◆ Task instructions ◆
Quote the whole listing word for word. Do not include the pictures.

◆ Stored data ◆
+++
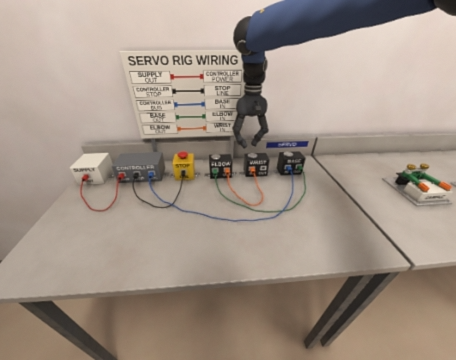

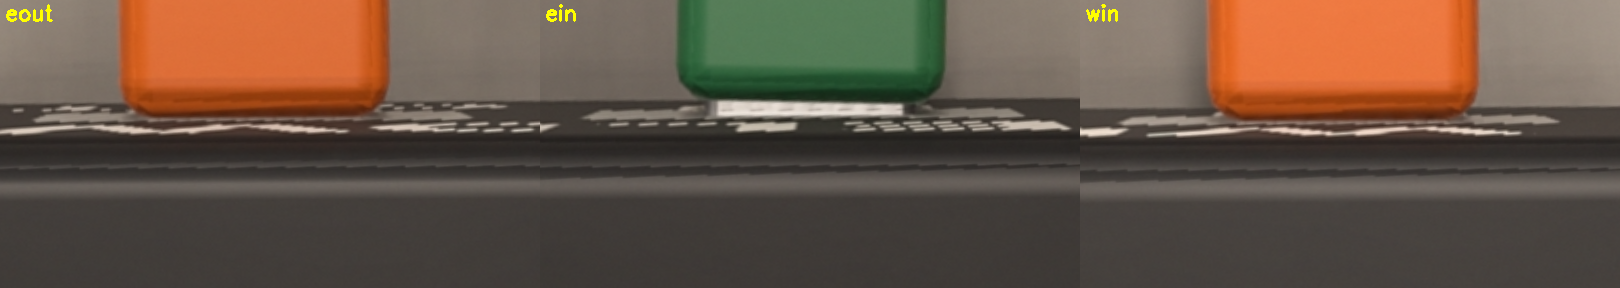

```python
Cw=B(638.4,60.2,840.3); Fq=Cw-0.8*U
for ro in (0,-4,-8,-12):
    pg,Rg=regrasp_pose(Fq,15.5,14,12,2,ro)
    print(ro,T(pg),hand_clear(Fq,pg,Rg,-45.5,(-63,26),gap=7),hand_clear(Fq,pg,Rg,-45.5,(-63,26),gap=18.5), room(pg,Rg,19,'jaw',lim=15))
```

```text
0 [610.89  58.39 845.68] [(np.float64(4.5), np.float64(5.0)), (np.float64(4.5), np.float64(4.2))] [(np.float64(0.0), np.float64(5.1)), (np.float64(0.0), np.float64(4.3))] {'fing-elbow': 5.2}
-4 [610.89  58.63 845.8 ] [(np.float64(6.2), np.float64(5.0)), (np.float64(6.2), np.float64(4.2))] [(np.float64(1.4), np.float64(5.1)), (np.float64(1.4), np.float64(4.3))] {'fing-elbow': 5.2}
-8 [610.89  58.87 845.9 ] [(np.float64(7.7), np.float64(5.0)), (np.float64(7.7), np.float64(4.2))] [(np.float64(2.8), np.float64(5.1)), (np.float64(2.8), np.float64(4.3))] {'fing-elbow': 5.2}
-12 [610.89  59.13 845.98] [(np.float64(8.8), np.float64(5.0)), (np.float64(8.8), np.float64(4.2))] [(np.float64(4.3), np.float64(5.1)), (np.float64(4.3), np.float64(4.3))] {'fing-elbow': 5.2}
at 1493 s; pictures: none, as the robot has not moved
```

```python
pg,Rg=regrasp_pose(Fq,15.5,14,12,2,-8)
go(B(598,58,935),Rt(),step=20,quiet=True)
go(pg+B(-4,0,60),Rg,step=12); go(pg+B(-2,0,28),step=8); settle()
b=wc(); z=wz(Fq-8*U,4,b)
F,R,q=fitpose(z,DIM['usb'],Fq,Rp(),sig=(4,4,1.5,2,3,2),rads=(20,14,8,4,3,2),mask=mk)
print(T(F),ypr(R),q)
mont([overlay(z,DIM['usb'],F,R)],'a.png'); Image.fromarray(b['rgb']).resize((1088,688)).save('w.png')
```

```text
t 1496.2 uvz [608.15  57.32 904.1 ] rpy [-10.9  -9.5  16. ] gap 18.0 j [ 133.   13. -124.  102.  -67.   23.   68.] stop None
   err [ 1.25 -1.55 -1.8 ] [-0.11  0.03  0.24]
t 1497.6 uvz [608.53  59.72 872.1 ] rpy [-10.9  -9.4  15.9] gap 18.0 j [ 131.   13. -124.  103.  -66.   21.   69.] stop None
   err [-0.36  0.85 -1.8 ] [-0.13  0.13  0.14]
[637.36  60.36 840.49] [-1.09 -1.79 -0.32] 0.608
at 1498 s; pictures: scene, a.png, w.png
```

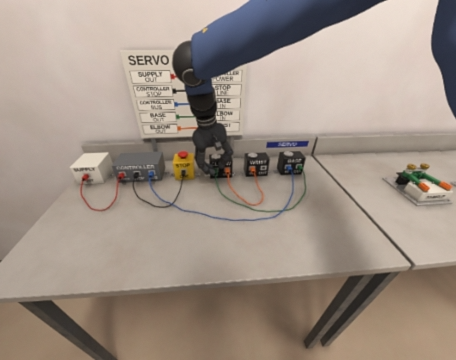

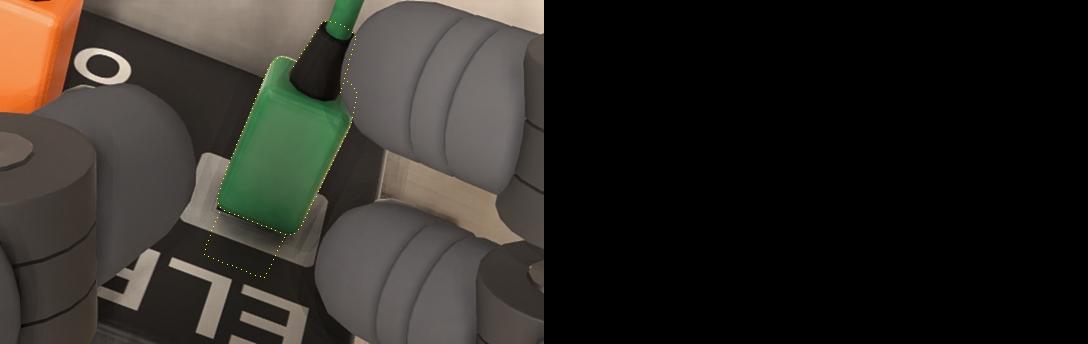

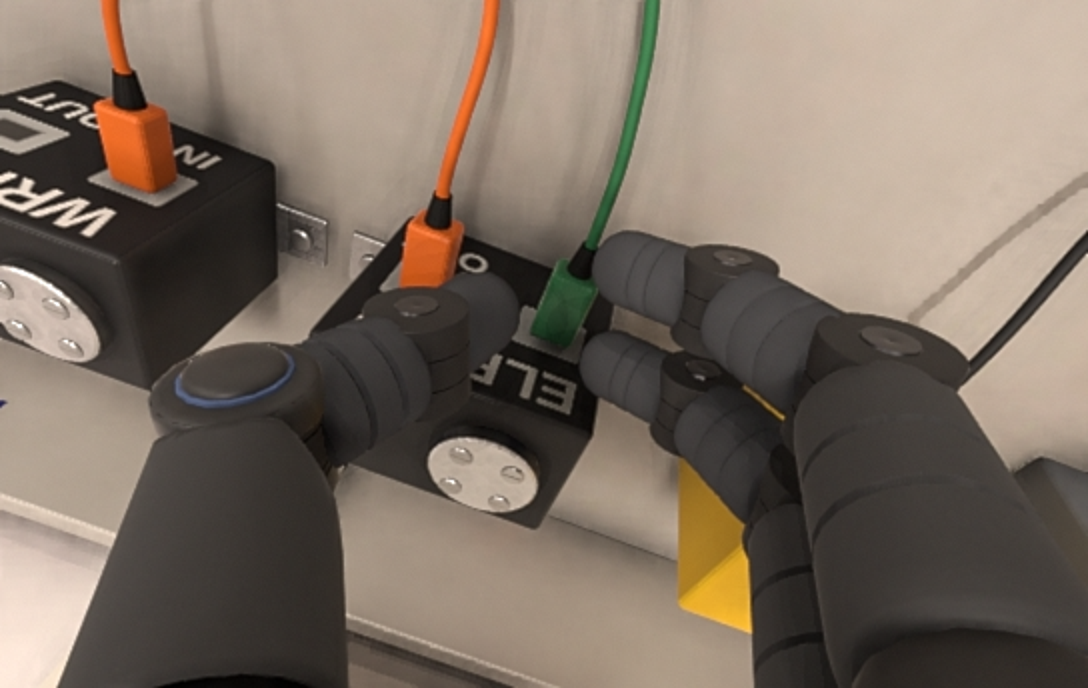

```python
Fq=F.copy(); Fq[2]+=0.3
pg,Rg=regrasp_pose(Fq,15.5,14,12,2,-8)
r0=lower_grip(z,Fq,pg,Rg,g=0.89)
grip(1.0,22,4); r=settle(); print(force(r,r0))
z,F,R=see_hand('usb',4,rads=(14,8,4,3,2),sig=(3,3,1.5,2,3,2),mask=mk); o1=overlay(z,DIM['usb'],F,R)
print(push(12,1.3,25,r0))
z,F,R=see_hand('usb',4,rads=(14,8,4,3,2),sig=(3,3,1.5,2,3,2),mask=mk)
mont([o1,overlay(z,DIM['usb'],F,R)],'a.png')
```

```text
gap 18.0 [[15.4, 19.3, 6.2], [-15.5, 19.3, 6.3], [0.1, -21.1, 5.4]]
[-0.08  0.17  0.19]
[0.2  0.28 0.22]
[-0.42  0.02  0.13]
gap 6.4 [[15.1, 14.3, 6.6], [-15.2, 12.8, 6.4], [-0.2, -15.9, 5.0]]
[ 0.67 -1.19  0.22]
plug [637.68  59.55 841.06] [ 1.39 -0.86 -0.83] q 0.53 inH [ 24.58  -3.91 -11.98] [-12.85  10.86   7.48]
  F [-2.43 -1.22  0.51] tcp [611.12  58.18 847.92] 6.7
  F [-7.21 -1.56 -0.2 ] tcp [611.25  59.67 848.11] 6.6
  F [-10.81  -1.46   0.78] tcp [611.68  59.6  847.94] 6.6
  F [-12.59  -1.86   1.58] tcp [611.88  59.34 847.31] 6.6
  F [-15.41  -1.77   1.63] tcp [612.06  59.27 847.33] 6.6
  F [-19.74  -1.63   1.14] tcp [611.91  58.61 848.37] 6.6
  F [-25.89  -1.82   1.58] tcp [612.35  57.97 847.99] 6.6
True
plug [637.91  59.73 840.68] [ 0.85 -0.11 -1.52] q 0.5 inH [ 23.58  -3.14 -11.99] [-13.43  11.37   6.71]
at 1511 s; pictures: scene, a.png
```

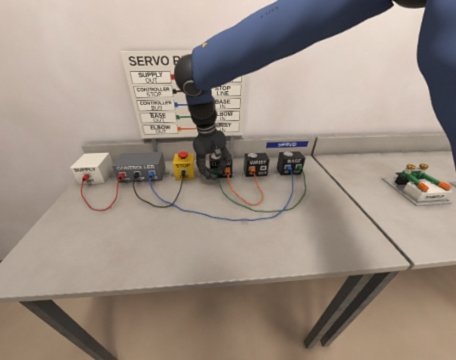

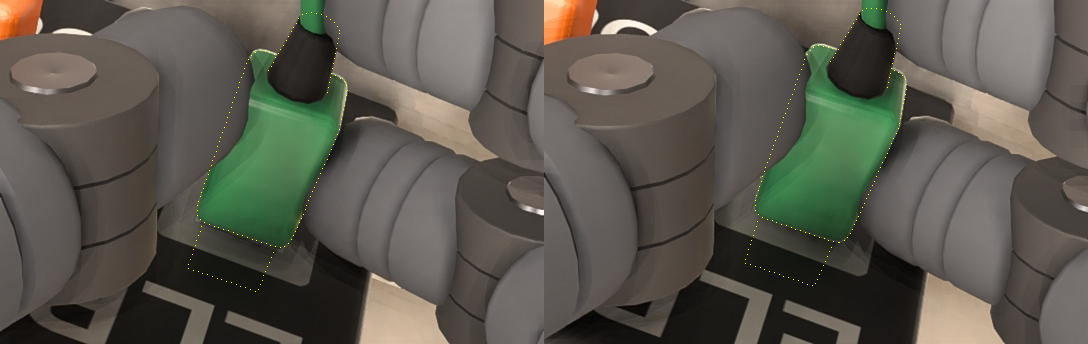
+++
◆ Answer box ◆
```python
Cw=B(638.4,60.2,840.3); Fq=Cw-0.8*U
for ro in (0,-4,-8,-12):
    pg,Rg=regrasp_pose(Fq,15.5,14,12,2,ro)
    print(ro,T(pg),hand_clear(Fq,pg,Rg,-45.5,(-63,26),gap=7),hand_clear(Fq,pg,Rg,-45.5,(-63,26),gap=18.5), room(pg,Rg,19,'jaw',lim=15))
```

```text
0 [610.89  58.39 845.68] [(np.float64(4.5), np.float64(5.0)), (np.float64(4.5), np.float64(4.2))] [(np.float64(0.0), np.float64(5.1)), (np.float64(0.0), np.float64(4.3))] {'fing-elbow': 5.2}
-4 [610.89  58.63 845.8 ] [(np.float64(6.2), np.float64(5.0)), (np.float64(6.2), np.float64(4.2))] [(np.float64(1.4), np.float64(5.1)), (np.float64(1.4), np.float64(4.3))] {'fing-elbow': 5.2}
-8 [610.89  58.87 845.9 ] [(np.float64(7.7), np.float64(5.0)), (np.float64(7.7), np.float64(4.2))] [(np.float64(2.8), np.float64(5.1)), (np.float64(2.8), np.float64(4.3))] {'fing-elbow': 5.2}
-12 [610.89  59.13 845.98] [(np.float64(8.8), np.float64(5.0)), (np.float64(8.8), np.float64(4.2))] [(np.float64(4.3), np.float64(5.1)), (np.float64(4.3), np.float64(4.3))] {'fing-elbow': 5.2}
at 1493 s; pictures: none, as the robot has not moved
```

```python
pg,Rg=regrasp_pose(Fq,15.5,14,12,2,-8)
go(B(598,58,935),Rt(),step=20,quiet=True)
go(pg+B(-4,0,60),Rg,step=12); go(pg+B(-2,0,28),step=8); settle()
b=wc(); z=wz(Fq-8*U,4,b)
F,R,q=fitpose(z,DIM['usb'],Fq,Rp(),sig=(4,4,1.5,2,3,2),rads=(20,14,8,4,3,2),mask=mk)
print(T(F),ypr(R),q)
mont([overlay(z,DIM['usb'],F,R)],'a.png'); Image.fromarray(b['rgb']).resize((1088,688)).save('w.png')
```

```text
t 1496.2 uvz [608.15  57.32 904.1 ] rpy [-10.9  -9.5  16. ] gap 18.0 j [ 133.   13. -124.  102.  -67.   23.   68.] stop None
   err [ 1.25 -1.55 -1.8 ] [-0.11  0.03  0.24]
t 1497.6 uvz [608.53  59.72 872.1 ] rpy [-10.9  -9.4  15.9] gap 18.0 j [ 131.   13. -124.  103.  -66.   21.   69.] stop None
   err [-0.36  0.85 -1.8 ] [-0.13  0.13  0.14]
[637.36  60.36 840.49] [-1.09 -1.79 -0.32] 0.608
at 1498 s; pictures: scene, a.png, w.png
```




```python
Fq=F.copy(); Fq[2]+=0.3
pg,Rg=regrasp_pose(Fq,15.5,14,12,2,-8)
r0=lower_grip(z,Fq,pg,Rg,g=0.89)
grip(1.0,22,4); r=settle(); print(force(r,r0))
z,F,R=see_hand('usb',4,rads=(14,8,4,3,2),sig=(3,3,1.5,2,3,2),mask=mk); o1=overlay(z,DIM['usb'],F,R)
print(push(12,1.3,25,r0))
z,F,R=see_hand('usb',4,rads=(14,8,4,3,2),sig=(3,3,1.5,2,3,2),mask=mk)
mont([o1,overlay(z,DIM['usb'],F,R)],'a.png')
```

```text
gap 18.0 [[15.4, 19.3, 6.2], [-15.5, 19.3, 6.3], [0.1, -21.1, 5.4]]
[-0.08  0.17  0.19]
[0.2  0.28 0.22]
[-0.42  0.02  0.13]
gap 6.4 [[15.1, 14.3, 6.6], [-15.2, 12.8, 6.4], [-0.2, -15.9, 5.0]]
[ 0.67 -1.19  0.22]
plug [637.68  59.55 841.06] [ 1.39 -0.86 -0.83] q 0.53 inH [ 24.58  -3.91 -11.98] [-12.85  10.86   7.48]
  F [-2.43 -1.22  0.51] tcp [611.12  58.18 847.92] 6.7
  F [-7.21 -1.56 -0.2 ] tcp [611.25  59.67 848.11] 6.6
  F [-10.81  -1.46   0.78] tcp [611.68  59.6  847.94] 6.6
  F [-12.59  -1.86   1.58] tcp [611.88  59.34 847.31] 6.6
  F [-15.41  -1.77   1.63] tcp [612.06  59.27 847.33] 6.6
  F [-19.74  -1.63   1.14] tcp [611.91  58.61 848.37] 6.6
  F [-25.89  -1.82   1.58] tcp [612.35  57.97 847.99] 6.6
True
plug [637.91  59.73 840.68] [ 0.85 -0.11 -1.52] q 0.5 inH [ 23.58  -3.14 -11.99] [-13.43  11.37   6.71]
at 1511 s; pictures: scene, a.png
```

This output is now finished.